If Australia’s new Prime Minister and refreshed front bench are showing signs of being more progressive about renewable energy investment and R&D, it looks like they are also going to be far more candid about coal, and their plans to invest heavily there, too.
In interview with Fairfax media on Wednesday, the newly sworn in energy and resources minister Josh Frydenberg was crystal clear on the government’s intent to use taxpayer money from its $5 billion Northern Infrastructure Fund to help get the Adani-owned Carmichael coal mining project off the ground.
And he was equally clear that the Turnbull government’s attitude to developing new coal projects – despite the smart money being on all untapped fossil fuel resources staying in the ground, and despite the fact that most banks and institutional investors won’t touch the Galilee Basin project with a 10 foot barge pole – remains the same as the Abbott government’s.
“[Carmichael coal mine is] a very important project, which will see significant investment in Australia and provide electricity to millions of people in the developing world,” Frydenberg told the AFR, repeating the mantra of his former boss.
“Anti-development activism can create major delays in projects and send investment offshore, and you have to be very conscious of that when there are such large time frames involved and we are competing internationally for investment in this country,” he said.
The trouble is, the sort of investment Frydenberg sees Australia competing for is looking more like divestment to the rest of the world, with a new report showing that there is now an estimated $2.6 trillion in coal, gas and other fossil fuel assets set to be dumped from the investment portfolios of 430 institutions and 2,040 individuals aro
As we report here, the data from US consultancy Arabella Advisors reflects the increasingly convincing economic argument for avoiding fossil fuel investments, as the world’s carbon budget tightens in the fight against climate change, and as renewable energy technologies fall in cost.
Or as the managing director of SRI Wealth Management Group, Thomas Van Dyck, put its: “The Arabella Report shows that more and more investors are reducing their carbon risk today and diversifying their portfolios with the goal to harness the upside in the sustainable clean growth industries of the future.
“That underscores what I see every day as a financial advisor–that the demand for fossil-free investment products is increasing.”
The Abbott government, of course, never quite caught on to this investment trend.

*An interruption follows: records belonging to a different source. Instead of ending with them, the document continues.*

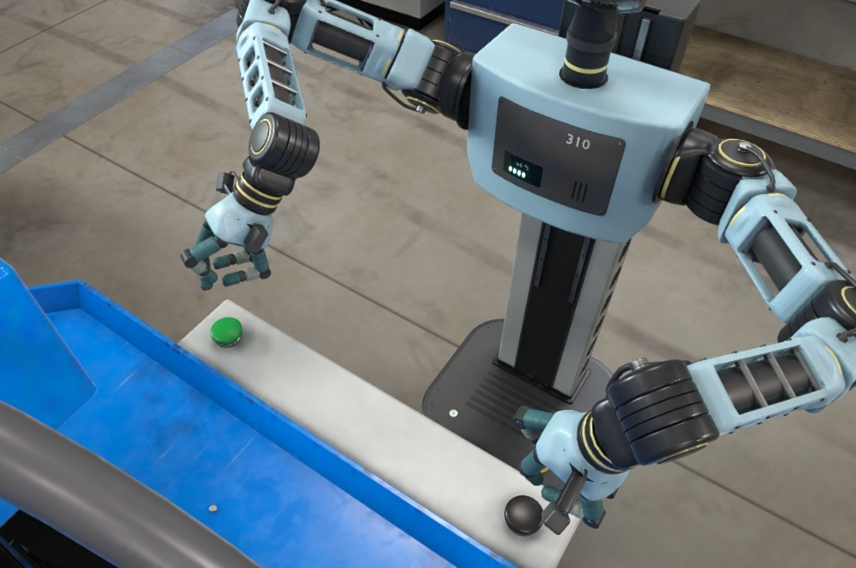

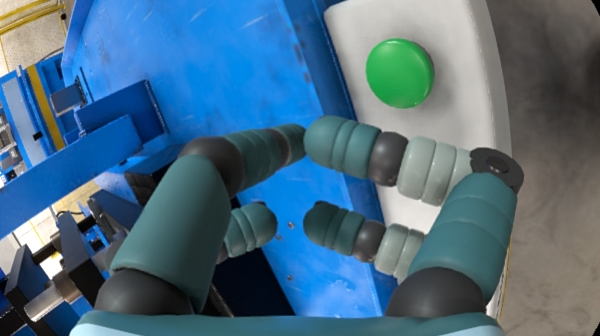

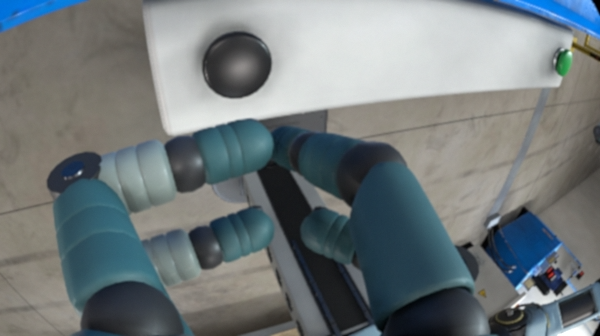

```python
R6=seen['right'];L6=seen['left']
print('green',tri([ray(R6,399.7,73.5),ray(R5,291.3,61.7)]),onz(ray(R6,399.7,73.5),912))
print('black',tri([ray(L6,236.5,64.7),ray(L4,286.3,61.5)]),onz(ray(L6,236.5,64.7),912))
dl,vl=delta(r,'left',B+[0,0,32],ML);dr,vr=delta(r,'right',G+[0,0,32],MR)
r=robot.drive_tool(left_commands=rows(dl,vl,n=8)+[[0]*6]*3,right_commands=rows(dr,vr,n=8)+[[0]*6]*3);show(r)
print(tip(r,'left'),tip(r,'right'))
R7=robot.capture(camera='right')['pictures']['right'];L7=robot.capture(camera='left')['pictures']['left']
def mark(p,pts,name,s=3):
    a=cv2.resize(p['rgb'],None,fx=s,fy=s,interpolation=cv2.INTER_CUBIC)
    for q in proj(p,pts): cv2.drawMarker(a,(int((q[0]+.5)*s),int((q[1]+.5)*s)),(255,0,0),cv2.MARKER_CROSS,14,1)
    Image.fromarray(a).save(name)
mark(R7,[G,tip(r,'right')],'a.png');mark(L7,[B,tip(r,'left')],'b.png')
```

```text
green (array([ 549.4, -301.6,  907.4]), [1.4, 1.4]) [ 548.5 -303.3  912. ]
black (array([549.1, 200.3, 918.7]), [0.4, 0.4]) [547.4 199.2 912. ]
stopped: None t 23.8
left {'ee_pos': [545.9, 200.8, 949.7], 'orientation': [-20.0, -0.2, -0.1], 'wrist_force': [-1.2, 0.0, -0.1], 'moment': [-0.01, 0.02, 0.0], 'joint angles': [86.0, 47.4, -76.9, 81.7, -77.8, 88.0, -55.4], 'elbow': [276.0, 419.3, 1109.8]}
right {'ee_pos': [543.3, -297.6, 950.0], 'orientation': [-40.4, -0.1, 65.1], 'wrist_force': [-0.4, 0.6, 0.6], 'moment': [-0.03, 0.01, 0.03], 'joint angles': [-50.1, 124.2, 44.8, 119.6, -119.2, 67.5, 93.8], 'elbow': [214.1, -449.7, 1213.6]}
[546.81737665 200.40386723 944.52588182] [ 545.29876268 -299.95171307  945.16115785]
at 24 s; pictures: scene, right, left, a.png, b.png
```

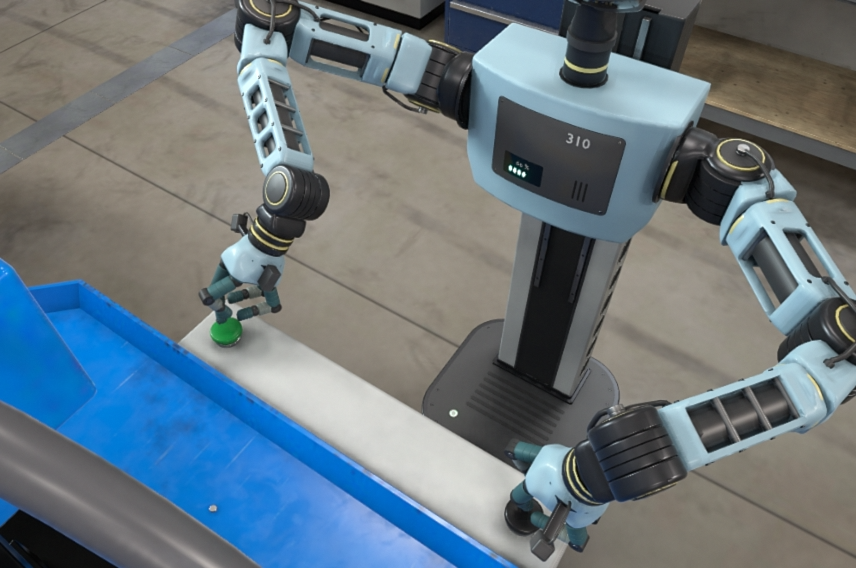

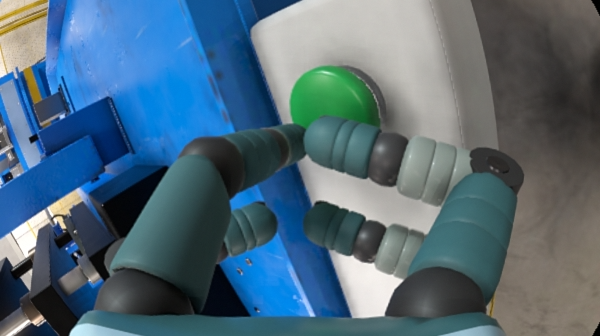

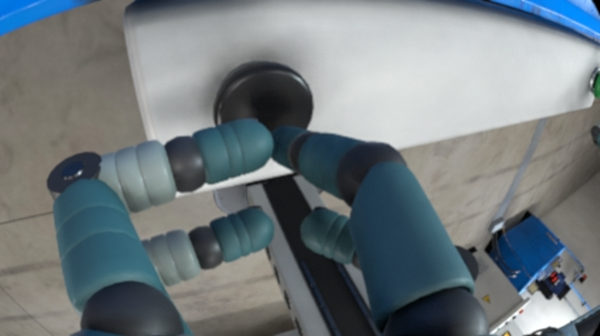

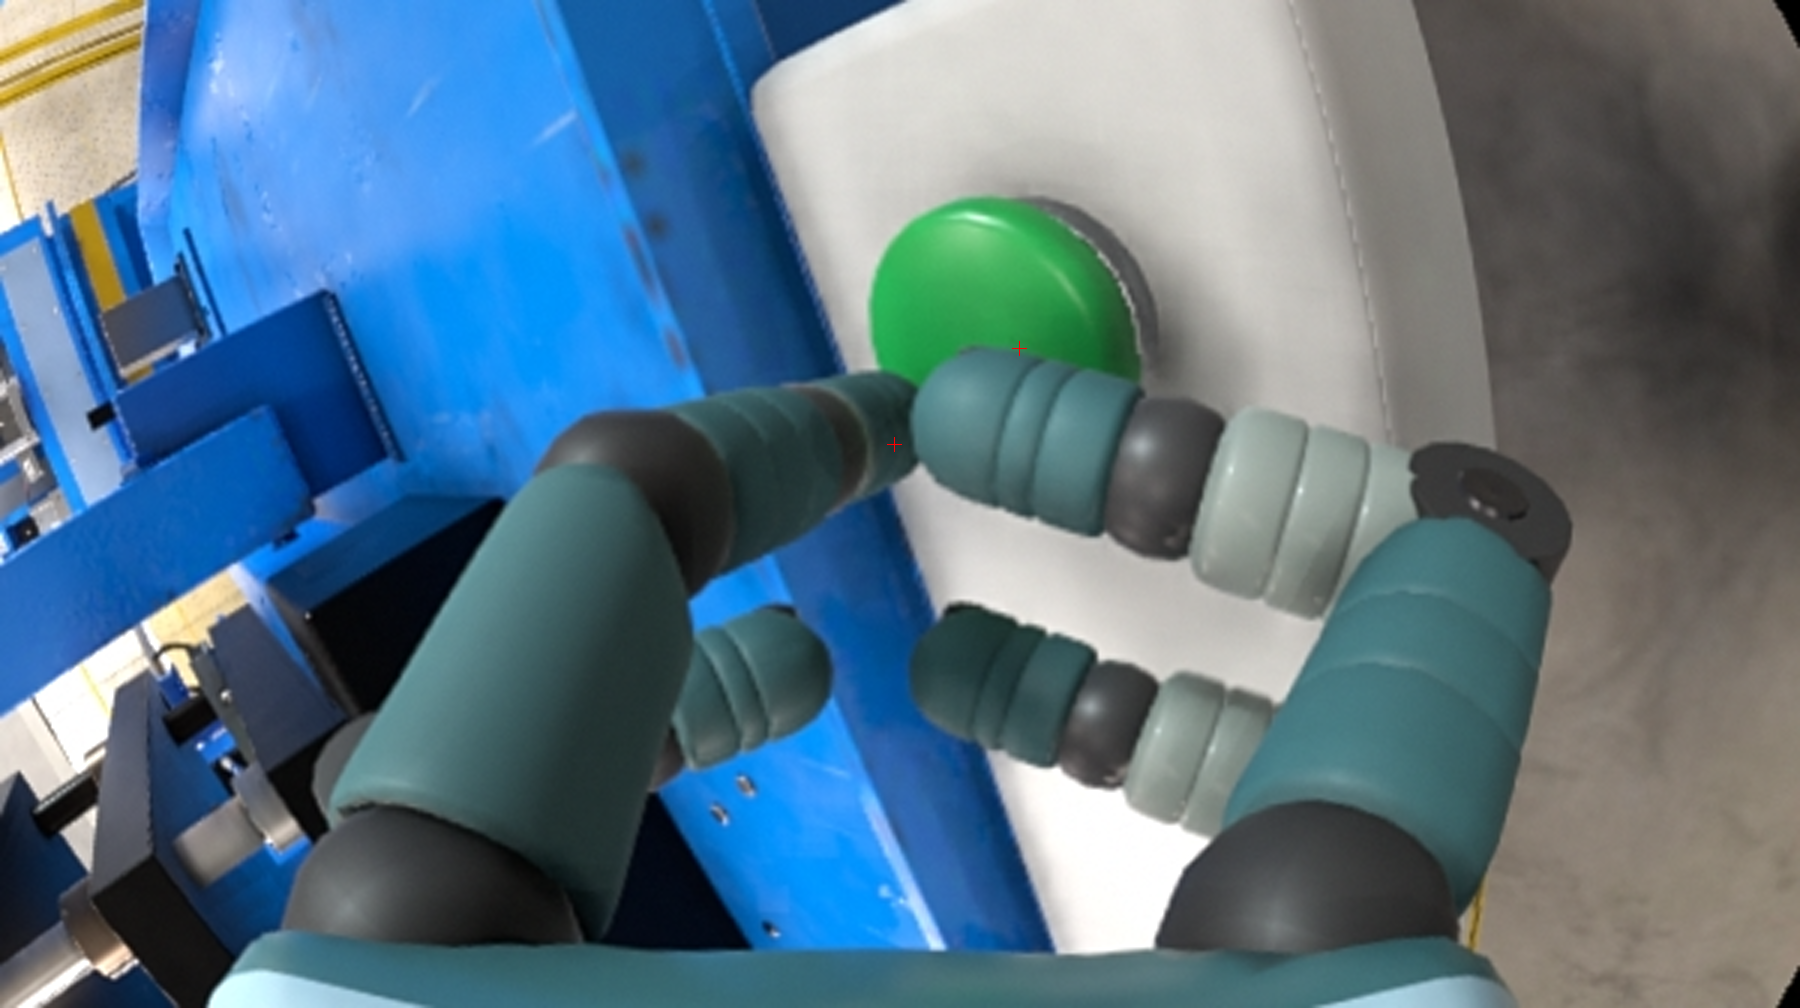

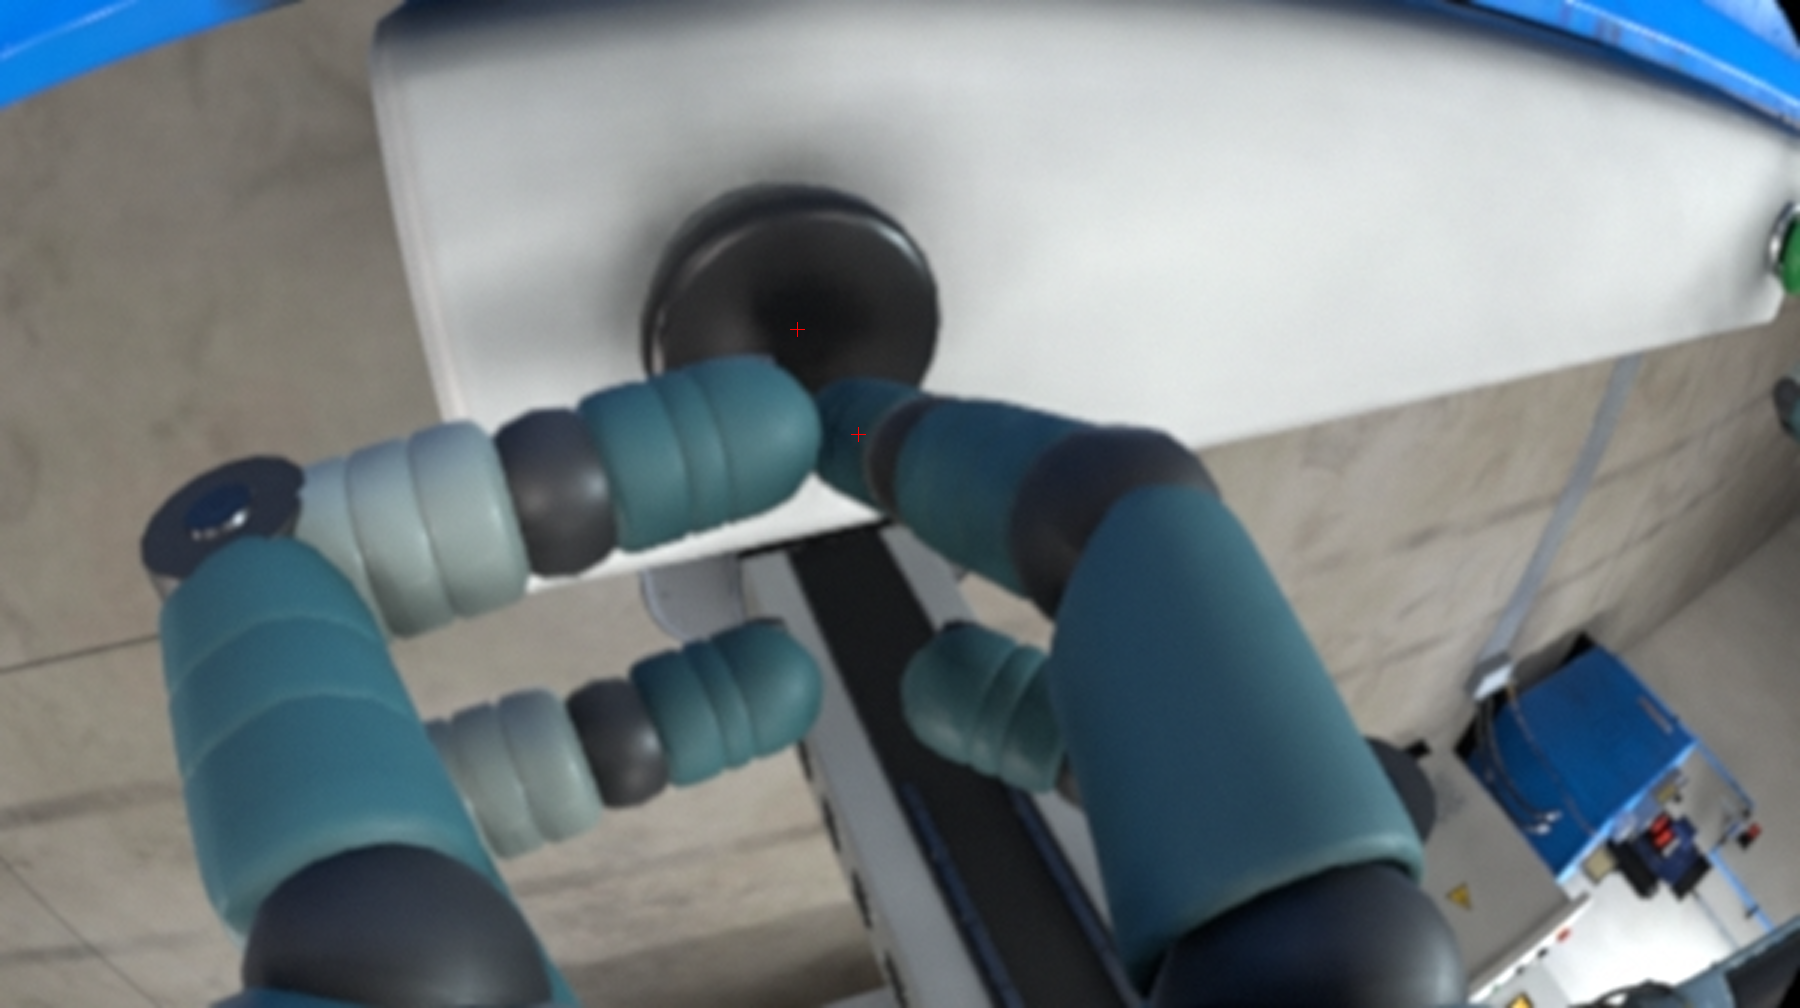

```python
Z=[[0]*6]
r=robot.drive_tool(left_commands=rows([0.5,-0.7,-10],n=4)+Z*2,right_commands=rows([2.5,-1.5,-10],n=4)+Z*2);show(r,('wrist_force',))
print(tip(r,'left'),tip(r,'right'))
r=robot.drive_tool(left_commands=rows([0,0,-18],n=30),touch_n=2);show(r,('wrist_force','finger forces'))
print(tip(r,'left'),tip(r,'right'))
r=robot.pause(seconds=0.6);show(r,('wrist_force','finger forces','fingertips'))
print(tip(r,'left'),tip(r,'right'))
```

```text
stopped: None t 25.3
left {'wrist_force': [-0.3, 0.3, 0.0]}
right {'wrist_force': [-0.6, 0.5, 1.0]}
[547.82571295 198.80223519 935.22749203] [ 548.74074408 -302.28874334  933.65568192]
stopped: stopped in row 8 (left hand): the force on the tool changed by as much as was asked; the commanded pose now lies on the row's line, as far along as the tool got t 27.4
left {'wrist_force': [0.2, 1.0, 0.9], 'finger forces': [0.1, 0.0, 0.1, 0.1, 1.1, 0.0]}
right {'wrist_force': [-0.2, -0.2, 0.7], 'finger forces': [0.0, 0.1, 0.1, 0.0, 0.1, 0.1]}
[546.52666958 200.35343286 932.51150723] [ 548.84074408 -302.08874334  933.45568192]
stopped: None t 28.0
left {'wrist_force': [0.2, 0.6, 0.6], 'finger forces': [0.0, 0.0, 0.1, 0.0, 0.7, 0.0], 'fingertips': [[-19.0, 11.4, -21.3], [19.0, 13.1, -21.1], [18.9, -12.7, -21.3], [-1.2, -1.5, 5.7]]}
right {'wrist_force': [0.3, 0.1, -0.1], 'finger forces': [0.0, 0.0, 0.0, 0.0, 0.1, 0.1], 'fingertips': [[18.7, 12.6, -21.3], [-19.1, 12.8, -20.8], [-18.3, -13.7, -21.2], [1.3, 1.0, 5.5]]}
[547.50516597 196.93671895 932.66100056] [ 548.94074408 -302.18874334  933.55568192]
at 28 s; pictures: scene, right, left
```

Turnbull, a one-time merchant banker, appears to see the upside to investment in renewable energy. But his energy minister’s comments about Carmichael suggest the Coalition is still blinkered to the growing list of serious downsides – not least of all for the earth’s climate – attached to investment in new coal mines.
Interestingly, new research from The Australia Insitute shows that the Coalition government is increasingly on its own in this regard, with between 65 and 78 per cent of voters showing support for the redirection of government subsidies for the fossil fuel and mining industries – currently totalling about $7 billion a year – into essential services like education and health.
TAI said on Wednesday that a survey had asked voters across Australia, and in several key electorates, “Would you support or oppose taking the subsidies that federal and state government currently give to the mining industry and redirecting them to essential services like hospitals and schools?”
“Whether in the coal mining seat of Newcastle (69% support), the regional seat of New England (76%) or the bellwether seat Eden Monaro (77%) – it’s clear that voters prioritise services over subsidies to mining and fossil fuels,” TAI executive director Ben Oquist said.
“The polling shows that Malcolm Turnbull and his new Minister have an opportunity to embrace new economic leadership that would simultaneously be popular, good for the budget and the economy.”
“Using taxpayers money to fund commercially unviable infrastructure projects through the $5 billion Northern Australia fund makes no sense economically, or politically.
“It’s refreshing that Malcolm Turnbull is not the anti-renewable energy activist that Tony Abbott was, but a big new subsidy for coal would clearly undermine the new PM’s climate credentials,” Oquist said.